A massive 72 per cent of readers of a national newspaper say there has been a breakdown of family life in recent years.
The survey, for The Sun newspaper, shows 43 per cent blame Labour’s benefits system while over a third say the reason is the lack of stigma now attached to being a single parent.
Just last week a sociologist said that mothers are increasingly making a “lifestyle choice” to rely on state benefits rather than a male partner.
In the poll, reported in today’s paper, 43 per cent of respondents say they believe having married parents is the best and most stable way for a child to be brought up.
Over 40 per cent say marriage tax breaks would help to create a more stable society.
The survey also questioned participants on which political party they “trust most to stand up for the right kind of family values”.
Just over 30 per cent say they trust the Conservatives, while for Labour it is only 17 per cent. A third of respondents signal they do not know which party would be best for the family.
Geoff Dench, the sociologist behind the findings on state benefit reliance, said when he unveiled his findings: “It seems that lone motherhood is less a result of relationship breakdown, more a lifestyle choice.

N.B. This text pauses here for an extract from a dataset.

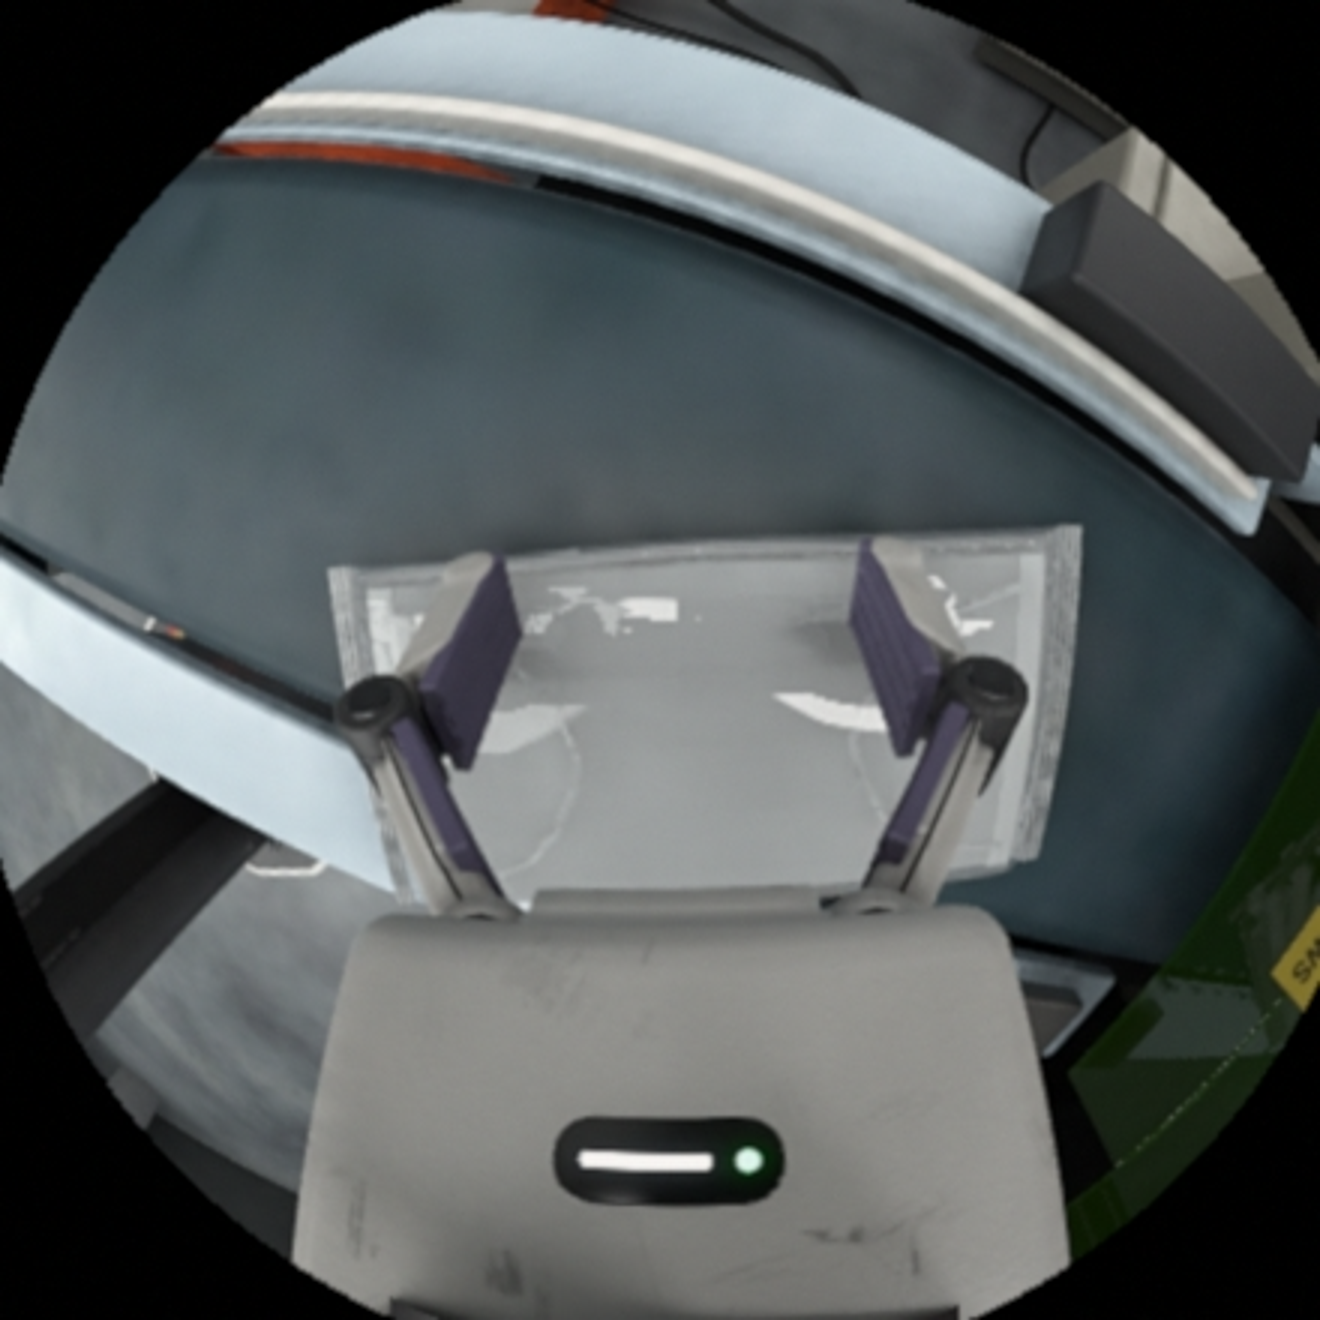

“And the existence of state benefits as a source of economic security seems to be encouraging young mothers not to bother with male resident partners.”
Family breakdown is estimated to cost UK taxpayers £41 billion a year.
According to a recent report by Christian group the Jubilee Centre, married parents are four and a half times more likely to stay together than cohabitees.
The report showed that three quarters of couples in 2006 who were married when they had their first child were still together when the child turned 16.
This rose from 70 per cent who had stayed together in 1992.
However, only 16.5 per cent of couples in 2006 who were cohabiting at the birth of their first child stayed together until the child reached 16. More than half of those had married.